In May 2009, Martin's memoir about her experience as a stepmother called Stepmonster: A New Look at Why Real Stepmothers Think, Feel and Act the Way We Do was published.

After Martin moved to the Upper East Side neighborhood of Manhattan with her family in 2004, she began researching and documenting her experiences there for her next book, Primates of Park Avenue. Simon & Schuster released the book in June 2015. The memoir recounted Martin's experience living among the wealthy women, particularly stay-at-home mothers, of the Upper East Side and examined their behavior from a social researcher's perspective, inspired by the work of Jane Goodall. Primates has been translated into nine languages, as of 2018.

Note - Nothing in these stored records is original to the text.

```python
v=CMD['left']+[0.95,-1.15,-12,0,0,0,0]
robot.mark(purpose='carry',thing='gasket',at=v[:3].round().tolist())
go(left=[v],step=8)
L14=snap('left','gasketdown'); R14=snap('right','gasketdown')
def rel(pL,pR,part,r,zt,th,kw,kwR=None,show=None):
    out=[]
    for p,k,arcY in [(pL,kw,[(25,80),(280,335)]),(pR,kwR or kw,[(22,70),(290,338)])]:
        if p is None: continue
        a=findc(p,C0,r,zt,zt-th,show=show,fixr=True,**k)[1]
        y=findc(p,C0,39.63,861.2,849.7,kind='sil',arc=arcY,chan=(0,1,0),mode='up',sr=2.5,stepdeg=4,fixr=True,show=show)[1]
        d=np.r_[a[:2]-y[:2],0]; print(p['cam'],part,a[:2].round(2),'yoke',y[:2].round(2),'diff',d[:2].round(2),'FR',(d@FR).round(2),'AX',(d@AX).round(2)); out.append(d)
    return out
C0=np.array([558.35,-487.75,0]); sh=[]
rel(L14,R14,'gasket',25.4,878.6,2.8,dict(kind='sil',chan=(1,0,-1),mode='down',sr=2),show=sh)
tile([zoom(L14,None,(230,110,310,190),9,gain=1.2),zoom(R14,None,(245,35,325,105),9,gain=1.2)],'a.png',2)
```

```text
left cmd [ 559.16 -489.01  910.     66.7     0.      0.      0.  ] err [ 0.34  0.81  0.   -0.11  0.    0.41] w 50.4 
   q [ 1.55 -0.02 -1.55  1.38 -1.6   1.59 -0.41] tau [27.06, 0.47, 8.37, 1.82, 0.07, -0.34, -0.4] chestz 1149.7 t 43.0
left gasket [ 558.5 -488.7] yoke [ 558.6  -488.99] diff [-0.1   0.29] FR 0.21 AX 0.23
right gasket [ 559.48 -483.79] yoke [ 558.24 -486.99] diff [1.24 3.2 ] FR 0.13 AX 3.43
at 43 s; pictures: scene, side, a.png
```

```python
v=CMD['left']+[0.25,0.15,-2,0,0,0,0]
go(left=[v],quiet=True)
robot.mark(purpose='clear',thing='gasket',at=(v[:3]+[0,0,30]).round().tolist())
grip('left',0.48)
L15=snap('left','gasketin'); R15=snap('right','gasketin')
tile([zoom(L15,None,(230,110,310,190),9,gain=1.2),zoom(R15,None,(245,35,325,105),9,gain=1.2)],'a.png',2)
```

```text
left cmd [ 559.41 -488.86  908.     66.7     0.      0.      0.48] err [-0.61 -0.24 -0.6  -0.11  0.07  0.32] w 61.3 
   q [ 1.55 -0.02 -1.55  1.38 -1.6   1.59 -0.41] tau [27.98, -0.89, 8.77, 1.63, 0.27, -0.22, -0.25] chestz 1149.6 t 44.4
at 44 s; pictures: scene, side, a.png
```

In her book Untrue (2018), Martin focused on female sexuality and addressing untruths about women and sex.

Martin has also written for Psychology Today, The Daily Telegraph, The New York Times, The Huffington Post, and The Atlantic.

== Publications ==
Martin is the author of the following books and ebooks:
- Martin, Wednesday (1995). "Marlene Dietrich"
- Martin, Wednesday (2009). "Stepmonster: A New Look at Why Real Stepmothers Think, Feel and Act the Way We Do"
- Martin, Wednesday (2015). "Primates of Park Avenue: a memoir"
- Martin, Wednesday (2018). "Untrue: Why Nearly Everything We Believe About Women, Lust, and Infidelity is Wrong and How the New Science Can Set Us Free"
- Martin, Wednesday (2018). "Boyfriends of Dorothy"
- Martin, Wednesday (2018). "The Button"

==Reception==
In May 2013, several articles were published about the practice of hiring disabled guides to avoid lines at Disney World, which Martin uncovered during her research for Primates of Park Avenue. On May 16, 2015, The New York Times published an essay by Martin in the Sunday Review section, titled "Poor Little Rich Women", prior to the publication of her book Primates of Park Avenue. The article received coverage from numerous media outlets, in particular the concept of financial rewards called "wife bonuses", which Martin reported some Upper East Side wives receive from their husbands for superior domestic performance. The New York Times characterized Martin's description of wife bonuses as "disputed".

In 2015, the New York Post claimed to have found multiple factual discrepancies with Martin's memoir Primates of Park Avenue. In response, Simon & Schuster promised to add a note by Martin to subsequent editions of the book, clarifying that some chronologies and details were changed.

== Personal life ==
Martin is married to Joel Moser, a lawyer, financier, chief executive officer, and adjunct professor at Columbia University, with whom she has two sons, one born in 2001 and the other in 2007. She has two step-daughters, children of Moser's first marriage.